L’influence de Moscou : un droit de regard payant

Le parcours de ces 300 tonnes de yellowcake s’inscrit dans un contexte géopolitique complexe. En mai 2024, des informations faisaient état de négociations pour une vente à l’Iran via la SOPAMIN, une initiative rapidement bloquée sous la pression diplomatique américaine.

Par la suite, le stock avait été promis à des entités russes, mais le transfert physique n’a jamais pu s’effectuer. Le cargo Matros Shevchenko, navire marchand russe, avait stationné au port de Lomé pour charger la marchandise, mais avait finalement repris la mer les cales vides, la logistique n’ayant pu être finalisée dans les délais impartis. Bien que le contrat initial n’ait pas été honoré financièrement par les acquéreurs russes, ces derniers ont conservé une position d’influence dans les négociations.

Pour finaliser la transaction actuelle avec la société roumaine Nuclearelectrica, un avis de non-objection a dû être obtenu auprès des interlocuteurs russes. En échange de leur accord pour débloquer le stock, ces derniers auraient exigé un pourcentage direct sur le montant de la nouvelle vente, prélevant ainsi une redevance qui diminue davantage le montant net revenant théoriquement aux caisses publiques du Niger.

Le cadre réglementaire européen et les instances de contrôle

La concrétisation de cet achat par SN Nuclearelectrica soulève d’importantes questions juridiques au niveau européen. La Roumanie étant un État membre de l’Union européenne, ses approvisionnements en matières nucléaires sont soumis à des mécanismes de contrôle particulièrement stricts.

Deux organismes principaux encadrent ces mouvements au sein de l’Union européenne. L’Agence pour l’Énergie Nucléaire veille au respect des normes de sécurité et de transparence sur la chaîne d’approvisionnement. Parallèlement, l’Agence d’approvisionnement d’Euratom doit impérativement valider tout contrat de fourniture de matières nucléaires, disposant d’un droit d’option et surveillant la traçabilité des transactions afin de prévenir le blanchiment et les distorsions de marché.

Il reste à déterminer si une transaction réglée en espèces et issue d’un circuit non conventionnel peut recevoir le feu vert de l’Agence d’approvisionnement d’Euratom. Si l’opération venait à enfreindre les directives européennes sur la transparence financière et le contrôle des matières fissiles, l’acheteur roumain s’exposerait à de lourdes sanctions réglementaires.

Une clarification essentielle pour l’avenir minier

Il est important de distinguer clairement ce stock de 300 tonnes des autres litiges internationaux en cours. Le groupe français Orano a déjà confirmé que ce tonnage précis relevait strictement de la quote-part attribuée à la SOPAMIN, le séparant nettement des volumes faisant l’objet de procédures d’arbitrage devant le Centre international pour le règlement des différends relatifs aux investissements.
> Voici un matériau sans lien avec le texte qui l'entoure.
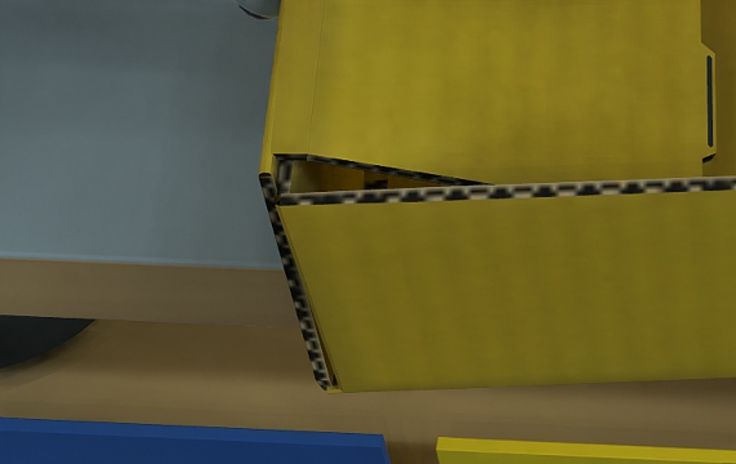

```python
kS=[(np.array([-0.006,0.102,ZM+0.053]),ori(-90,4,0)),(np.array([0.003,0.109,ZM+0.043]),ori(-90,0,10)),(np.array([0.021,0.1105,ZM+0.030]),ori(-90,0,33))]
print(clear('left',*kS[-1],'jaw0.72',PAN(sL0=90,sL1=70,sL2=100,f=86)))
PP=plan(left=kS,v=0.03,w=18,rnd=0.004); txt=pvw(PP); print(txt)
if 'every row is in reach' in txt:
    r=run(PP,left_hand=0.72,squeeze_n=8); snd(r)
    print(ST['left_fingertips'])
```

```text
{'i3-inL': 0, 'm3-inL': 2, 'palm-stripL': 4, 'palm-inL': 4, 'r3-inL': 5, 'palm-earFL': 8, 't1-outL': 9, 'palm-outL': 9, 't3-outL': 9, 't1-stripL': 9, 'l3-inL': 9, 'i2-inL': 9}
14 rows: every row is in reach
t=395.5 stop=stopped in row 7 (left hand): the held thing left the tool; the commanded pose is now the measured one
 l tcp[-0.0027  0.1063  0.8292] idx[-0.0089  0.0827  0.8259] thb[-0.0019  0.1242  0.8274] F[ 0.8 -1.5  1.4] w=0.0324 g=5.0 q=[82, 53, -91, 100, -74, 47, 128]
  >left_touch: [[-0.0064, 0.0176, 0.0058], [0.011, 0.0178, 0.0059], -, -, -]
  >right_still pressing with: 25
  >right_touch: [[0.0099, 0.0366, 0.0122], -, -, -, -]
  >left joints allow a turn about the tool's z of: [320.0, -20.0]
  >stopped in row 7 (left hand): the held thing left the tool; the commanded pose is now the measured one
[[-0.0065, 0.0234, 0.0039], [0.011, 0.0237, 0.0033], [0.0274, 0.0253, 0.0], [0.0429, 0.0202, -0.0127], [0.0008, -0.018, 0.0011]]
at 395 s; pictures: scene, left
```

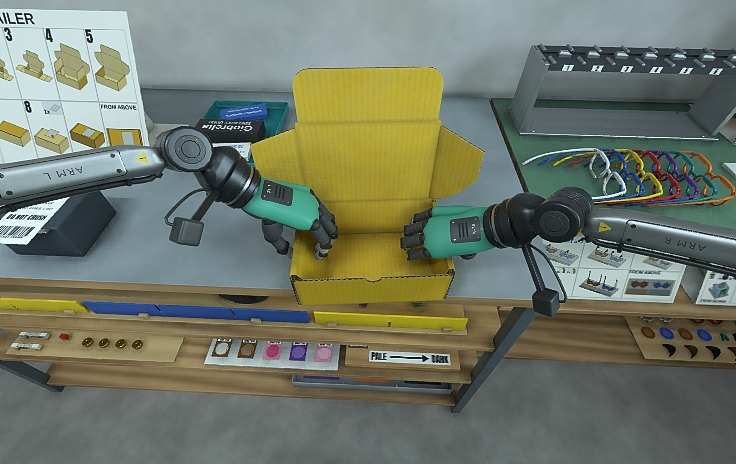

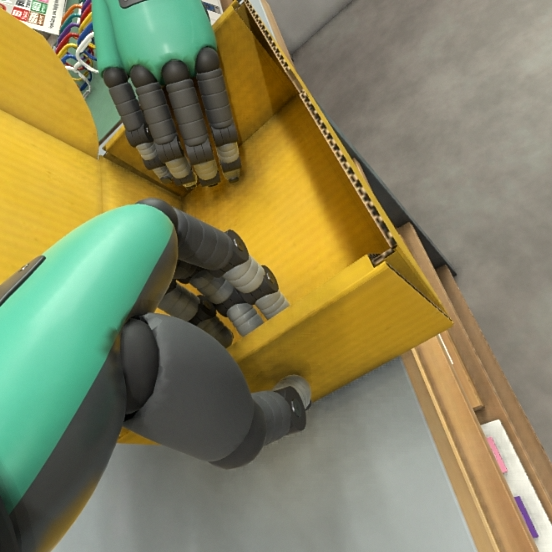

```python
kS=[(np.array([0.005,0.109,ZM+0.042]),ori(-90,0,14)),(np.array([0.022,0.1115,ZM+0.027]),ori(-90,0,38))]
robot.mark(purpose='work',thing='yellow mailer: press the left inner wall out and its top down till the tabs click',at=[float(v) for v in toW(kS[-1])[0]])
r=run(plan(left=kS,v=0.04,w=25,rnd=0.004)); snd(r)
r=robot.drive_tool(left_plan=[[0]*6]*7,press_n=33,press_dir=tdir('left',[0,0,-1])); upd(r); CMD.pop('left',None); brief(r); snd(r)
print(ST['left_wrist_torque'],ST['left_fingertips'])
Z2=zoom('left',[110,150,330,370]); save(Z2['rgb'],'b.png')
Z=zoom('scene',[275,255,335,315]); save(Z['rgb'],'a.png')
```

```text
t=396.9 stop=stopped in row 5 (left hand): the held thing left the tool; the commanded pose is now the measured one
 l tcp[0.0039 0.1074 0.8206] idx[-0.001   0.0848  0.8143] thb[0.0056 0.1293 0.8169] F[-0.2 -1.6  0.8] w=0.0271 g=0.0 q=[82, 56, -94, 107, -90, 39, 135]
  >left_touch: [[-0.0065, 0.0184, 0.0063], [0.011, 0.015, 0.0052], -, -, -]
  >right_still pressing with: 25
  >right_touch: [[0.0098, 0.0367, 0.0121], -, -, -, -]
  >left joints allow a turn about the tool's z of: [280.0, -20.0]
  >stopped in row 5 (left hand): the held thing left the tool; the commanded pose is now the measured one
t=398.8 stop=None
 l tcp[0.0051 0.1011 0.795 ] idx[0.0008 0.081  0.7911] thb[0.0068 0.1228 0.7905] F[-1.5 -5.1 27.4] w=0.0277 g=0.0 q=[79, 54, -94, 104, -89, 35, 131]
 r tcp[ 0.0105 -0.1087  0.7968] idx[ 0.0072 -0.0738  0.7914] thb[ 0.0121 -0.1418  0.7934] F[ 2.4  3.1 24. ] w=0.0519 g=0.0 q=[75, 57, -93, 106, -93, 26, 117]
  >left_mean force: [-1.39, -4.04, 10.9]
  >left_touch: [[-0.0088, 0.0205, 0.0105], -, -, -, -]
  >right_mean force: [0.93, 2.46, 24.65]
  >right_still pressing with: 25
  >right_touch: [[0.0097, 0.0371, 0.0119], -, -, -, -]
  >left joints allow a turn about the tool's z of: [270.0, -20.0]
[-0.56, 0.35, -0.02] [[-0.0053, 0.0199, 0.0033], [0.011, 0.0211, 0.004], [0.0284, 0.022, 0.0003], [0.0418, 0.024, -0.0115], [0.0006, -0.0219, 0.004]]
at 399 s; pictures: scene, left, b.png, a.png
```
La propriété de la SOPAMIN sur ces 300 tonnes n’est donc pas contestée sur le plan du droit minier. C’est bien la gestion opérationnelle et financière de cet actif national qui pose problème. Alors que le discours officiel met en avant la reconquête de la souveraineté économique et la réappropriation des ressources naturelles, la conduite de cette transaction en dehors des mécanismes de contrôle nationaux et internationaux crée un paradoxe évident. La souveraineté financière implique la reddition de comptes et la protection des actifs nationaux contre les bradages et les prélèvements d’intermédiaires étrangers. Les citoyens et les observateurs économiques restent dans l’attente de clarifications officielles et de pièces justificatives attestant du réinvestissement réel de ces fonds dans le Trésor public.